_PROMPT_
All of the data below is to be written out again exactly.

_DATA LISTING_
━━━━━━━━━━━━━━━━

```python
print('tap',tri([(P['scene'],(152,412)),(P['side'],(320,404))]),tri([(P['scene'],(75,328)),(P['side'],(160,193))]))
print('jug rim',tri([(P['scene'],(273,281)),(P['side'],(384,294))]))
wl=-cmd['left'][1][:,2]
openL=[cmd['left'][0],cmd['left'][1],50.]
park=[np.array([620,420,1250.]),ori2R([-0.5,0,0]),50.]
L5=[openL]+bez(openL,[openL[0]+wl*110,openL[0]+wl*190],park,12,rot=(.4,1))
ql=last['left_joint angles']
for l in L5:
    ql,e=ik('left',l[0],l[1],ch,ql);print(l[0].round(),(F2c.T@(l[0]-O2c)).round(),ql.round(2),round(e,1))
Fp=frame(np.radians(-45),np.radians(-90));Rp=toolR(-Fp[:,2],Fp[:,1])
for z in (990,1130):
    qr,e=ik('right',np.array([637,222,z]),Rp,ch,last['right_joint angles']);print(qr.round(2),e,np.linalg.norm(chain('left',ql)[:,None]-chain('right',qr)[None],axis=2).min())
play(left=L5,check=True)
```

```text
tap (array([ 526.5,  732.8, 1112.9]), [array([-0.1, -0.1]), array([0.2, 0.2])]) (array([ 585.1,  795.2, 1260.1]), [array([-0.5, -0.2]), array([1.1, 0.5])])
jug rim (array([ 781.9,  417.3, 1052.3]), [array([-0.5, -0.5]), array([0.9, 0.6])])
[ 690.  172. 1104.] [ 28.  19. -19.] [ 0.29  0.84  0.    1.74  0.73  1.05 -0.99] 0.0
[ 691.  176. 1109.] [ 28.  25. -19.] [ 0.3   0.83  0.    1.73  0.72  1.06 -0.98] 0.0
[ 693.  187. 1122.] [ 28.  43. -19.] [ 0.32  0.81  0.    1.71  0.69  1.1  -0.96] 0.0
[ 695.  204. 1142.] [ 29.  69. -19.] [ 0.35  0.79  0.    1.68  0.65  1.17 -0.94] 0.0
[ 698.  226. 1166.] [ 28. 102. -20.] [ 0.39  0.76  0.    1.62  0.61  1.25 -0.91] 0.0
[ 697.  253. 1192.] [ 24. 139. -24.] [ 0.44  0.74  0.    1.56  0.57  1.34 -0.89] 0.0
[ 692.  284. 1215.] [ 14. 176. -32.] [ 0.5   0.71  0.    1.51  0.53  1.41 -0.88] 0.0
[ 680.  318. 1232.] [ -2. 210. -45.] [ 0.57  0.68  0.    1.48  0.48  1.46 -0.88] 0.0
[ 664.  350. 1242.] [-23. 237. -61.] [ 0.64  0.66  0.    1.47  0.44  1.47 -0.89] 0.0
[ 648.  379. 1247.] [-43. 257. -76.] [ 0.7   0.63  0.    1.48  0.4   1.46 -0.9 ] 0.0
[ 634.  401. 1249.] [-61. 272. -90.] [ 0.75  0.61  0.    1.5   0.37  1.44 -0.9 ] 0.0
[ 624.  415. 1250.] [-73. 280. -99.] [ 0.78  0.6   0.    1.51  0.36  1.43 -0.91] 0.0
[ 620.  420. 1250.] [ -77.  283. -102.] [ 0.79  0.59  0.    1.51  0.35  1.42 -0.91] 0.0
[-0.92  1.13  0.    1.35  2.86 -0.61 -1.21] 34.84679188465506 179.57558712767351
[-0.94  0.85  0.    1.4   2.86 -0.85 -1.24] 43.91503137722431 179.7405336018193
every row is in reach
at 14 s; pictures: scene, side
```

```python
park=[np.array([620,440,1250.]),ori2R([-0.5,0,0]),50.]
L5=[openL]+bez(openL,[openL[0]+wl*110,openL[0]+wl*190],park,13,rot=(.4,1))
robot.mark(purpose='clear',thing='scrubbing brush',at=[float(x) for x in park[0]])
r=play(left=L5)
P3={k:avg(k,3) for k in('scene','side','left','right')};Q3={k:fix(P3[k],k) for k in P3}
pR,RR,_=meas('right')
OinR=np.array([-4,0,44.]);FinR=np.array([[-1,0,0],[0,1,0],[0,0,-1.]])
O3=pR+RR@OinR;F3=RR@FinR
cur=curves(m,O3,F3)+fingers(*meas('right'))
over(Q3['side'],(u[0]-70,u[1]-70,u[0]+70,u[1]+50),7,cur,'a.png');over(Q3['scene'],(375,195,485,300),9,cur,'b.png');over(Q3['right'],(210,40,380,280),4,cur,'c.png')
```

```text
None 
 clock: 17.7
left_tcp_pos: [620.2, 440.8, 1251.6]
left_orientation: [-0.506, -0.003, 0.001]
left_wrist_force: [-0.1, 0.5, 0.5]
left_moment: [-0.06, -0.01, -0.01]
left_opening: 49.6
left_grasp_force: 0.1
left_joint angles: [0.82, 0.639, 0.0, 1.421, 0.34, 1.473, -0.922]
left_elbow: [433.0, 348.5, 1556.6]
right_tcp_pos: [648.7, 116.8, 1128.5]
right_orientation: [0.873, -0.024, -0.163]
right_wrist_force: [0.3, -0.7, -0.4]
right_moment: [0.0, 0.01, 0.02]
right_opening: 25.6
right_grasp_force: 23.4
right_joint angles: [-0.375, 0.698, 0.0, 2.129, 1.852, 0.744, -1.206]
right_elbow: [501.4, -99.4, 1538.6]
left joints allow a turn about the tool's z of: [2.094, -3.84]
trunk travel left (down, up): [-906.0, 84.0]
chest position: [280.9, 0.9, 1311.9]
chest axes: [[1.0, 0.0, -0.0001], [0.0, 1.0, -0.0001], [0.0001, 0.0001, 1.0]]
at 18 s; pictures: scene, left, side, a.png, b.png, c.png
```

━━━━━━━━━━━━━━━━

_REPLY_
```python
print('tap',tri([(P['scene'],(152,412)),(P['side'],(320,404))]),tri([(P['scene'],(75,328)),(P['side'],(160,193))]))
print('jug rim',tri([(P['scene'],(273,281)),(P['side'],(384,294))]))
wl=-cmd['left'][1][:,2]
openL=[cmd['left'][0],cmd['left'][1],50.]
park=[np.array([620,420,1250.]),ori2R([-0.5,0,0]),50.]
L5=[openL]+bez(openL,[openL[0]+wl*110,openL[0]+wl*190],park,12,rot=(.4,1))
ql=last['left_joint angles']
for l in L5:
    ql,e=ik('left',l[0],l[1],ch,ql);print(l[0].round(),(F2c.T@(l[0]-O2c)).round(),ql.round(2),round(e,1))
Fp=frame(np.radians(-45),np.radians(-90));Rp=toolR(-Fp[:,2],Fp[:,1])
for z in (990,1130):
    qr,e=ik('right',np.array([637,222,z]),Rp,ch,last['right_joint angles']);print(qr.round(2),e,np.linalg.norm(chain('left',ql)[:,None]-chain('right',qr)[None],axis=2).min())
play(left=L5,check=True)
```

```text
tap (array([ 526.5,  732.8, 1112.9]), [array([-0.1, -0.1]), array([0.2, 0.2])]) (array([ 585.1,  795.2, 1260.1]), [array([-0.5, -0.2]), array([1.1, 0.5])])
jug rim (array([ 781.9,  417.3, 1052.3]), [array([-0.5, -0.5]), array([0.9, 0.6])])
[ 690.  172. 1104.] [ 28.  19. -19.] [ 0.29  0.84  0.    1.74  0.73  1.05 -0.99] 0.0
[ 691.  176. 1109.] [ 28.  25. -19.] [ 0.3   0.83  0.    1.73  0.72  1.06 -0.98] 0.0
[ 693.  187. 1122.] [ 28.  43. -19.] [ 0.32  0.81  0.    1.71  0.69  1.1  -0.96] 0.0
[ 695.  204. 1142.] [ 29.  69. -19.] [ 0.35  0.79  0.    1.68  0.65  1.17 -0.94] 0.0
[ 698.  226. 1166.] [ 28. 102. -20.] [ 0.39  0.76  0.    1.62  0.61  1.25 -0.91] 0.0
[ 697.  253. 1192.] [ 24. 139. -24.] [ 0.44  0.74  0.    1.56  0.57  1.34 -0.89] 0.0
[ 692.  284. 1215.] [ 14. 176. -32.] [ 0.5   0.71  0.    1.51  0.53  1.41 -0.88] 0.0
[ 680.  318. 1232.] [ -2. 210. -45.] [ 0.57  0.68  0.    1.48  0.48  1.46 -0.88] 0.0
[ 664.  350. 1242.] [-23. 237. -61.] [ 0.64  0.66  0.    1.47  0.44  1.47 -0.89] 0.0
[ 648.  379. 1247.] [-43. 257. -76.] [ 0.7   0.63  0.    1.48  0.4   1.46 -0.9 ] 0.0
[ 634.  401. 1249.] [-61. 272. -90.] [ 0.75  0.61  0.    1.5   0.37  1.44 -0.9 ] 0.0
[ 624.  415. 1250.] [-73. 280. -99.] [ 0.78  0.6   0.    1.51  0.36  1.43 -0.91] 0.0
[ 620.  420. 1250.] [ -77.  283. -102.] [ 0.79  0.59  0.    1.51  0.35  1.42 -0.91] 0.0
[-0.92  1.13  0.    1.35  2.86 -0.61 -1.21] 34.84679188465506 179.57558712767351
[-0.94  0.85  0.    1.4   2.86 -0.85 -1.24] 43.91503137722431 179.7405336018193
every row is in reach
at 14 s; pictures: scene, side
```

```python
park=[np.array([620,440,1250.]),ori2R([-0.5,0,0]),50.]
L5=[openL]+bez(openL,[openL[0]+wl*110,openL[0]+wl*190],park,13,rot=(.4,1))
robot.mark(purpose='clear',thing='scrubbing brush',at=[float(x) for x in park[0]])
r=play(left=L5)
P3={k:avg(k,3) for k in('scene','side','left','right')};Q3={k:fix(P3[k],k) for k in P3}
pR,RR,_=meas('right')
OinR=np.array([-4,0,44.]);FinR=np.array([[-1,0,0],[0,1,0],[0,0,-1.]])
O3=pR+RR@OinR;F3=RR@FinR
cur=curves(m,O3,F3)+fingers(*meas('right'))
over(Q3['side'],(u[0]-70,u[1]-70,u[0]+70,u[1]+50),7,cur,'a.png');over(Q3['scene'],(375,195,485,300),9,cur,'b.png');over(Q3['right'],(210,40,380,280),4,cur,'c.png')
```

```text
None 
 clock: 17.7
left_tcp_pos: [620.2, 440.8, 1251.6]
left_orientation: [-0.506, -0.003, 0.001]
left_wrist_force: [-0.1, 0.5, 0.5]
left_moment: [-0.06, -0.01, -0.01]
left_opening: 49.6
left_grasp_force: 0.1
left_joint angles: [0.82, 0.639, 0.0, 1.421, 0.34, 1.473, -0.922]
left_elbow: [433.0, 348.5, 1556.6]
right_tcp_pos: [648.7, 116.8, 1128.5]
right_orientation: [0.873, -0.024, -0.163]
right_wrist_force: [0.3, -0.7, -0.4]
right_moment: [0.0, 0.01, 0.02]
right_opening: 25.6
right_grasp_force: 23.4
right_joint angles: [-0.375, 0.698, 0.0, 2.129, 1.852, 0.744, -1.206]
right_elbow: [501.4, -99.4, 1538.6]
left joints allow a turn about the tool's z of: [2.094, -3.84]
trunk travel left (down, up): [-906.0, 84.0]
chest position: [280.9, 0.9, 1311.9]
chest axes: [[1.0, 0.0, -0.0001], [0.0, 1.0, -0.0001], [0.0001, 0.0001, 1.0]]
at 18 s; pictures: scene, left, side, a.png, b.png, c.png
```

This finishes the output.